TAIPEI (Taiwan News) — The Financial Supervisory Commission said Tuesday that the financial sector is well-positioned to absorb any impact as Taiwan and US trade talks near completion.
The New York Times reported that Taipei and Washington are close to an agreement that would lower US tariffs on Taiwanese imports from 20% to 15%, citing people familiar with the talks.
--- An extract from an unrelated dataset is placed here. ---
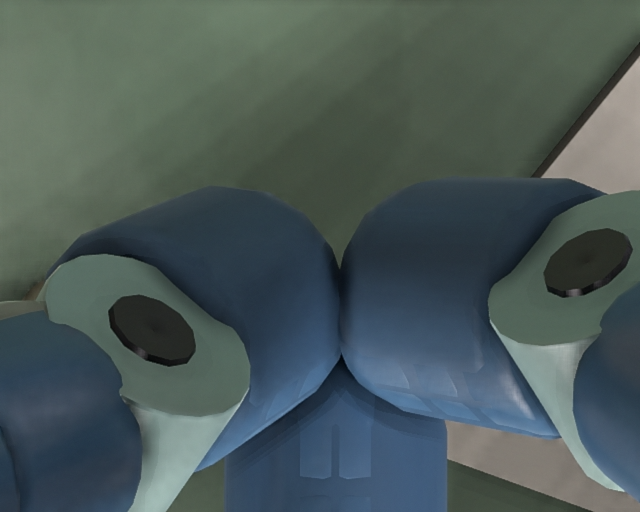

The report said TSMC would also expand US investment, including plans for at least five additional semiconductor fabs.
The FSC said the financial sector’s exposure to the US stood at NT$14.03 trillion (US$443.08 billion) as of the end of November, per CNA. Of that, life insurers accounted for NT$9.68 trillion, domestic banks NT$4.24 trillion, and the securities, futures, and investment trust sectors NT$106.7 billion.
FSC Banking Bureau Deputy Director-General Wang Yun-chung (王允中) said domestic banks remain stable, citing pretax earnings of NT$550.6 billion through November, a non-performing loan ratio of 0.16%, and a loan loss coverage ratio of 855.48%. He said the indicators reflect strong asset quality and stable operations.
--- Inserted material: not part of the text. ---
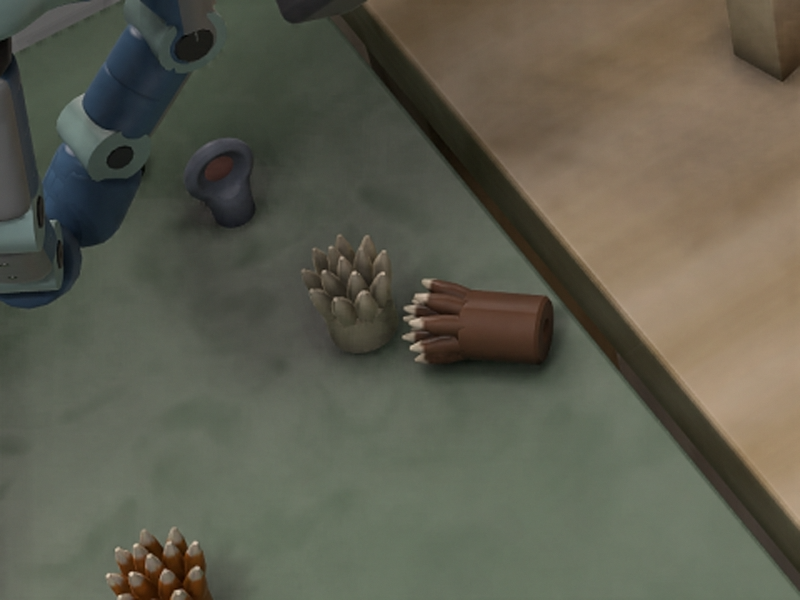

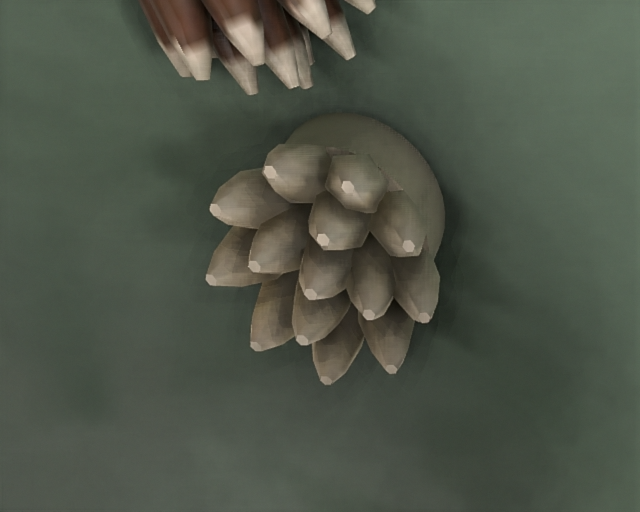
Wang said the FSC conducted stress tests last year covering scenarios such as slower global growth, falling property and equity prices, and tariff uncertainty. The results showed banks remain resilient, with tariff rates of either 20% or 15% posing no material risk.
To support industry, Wang said relief measures proposed by business groups have been extended through the end of this year. These include streamlined reviews for new lending and a consultation platform for businesses.
FSC officials added that exposure in securities-related sectors remains within manageable limits, while current tariff measures pose no direct impact on insurers, though risks will continue to be monitored.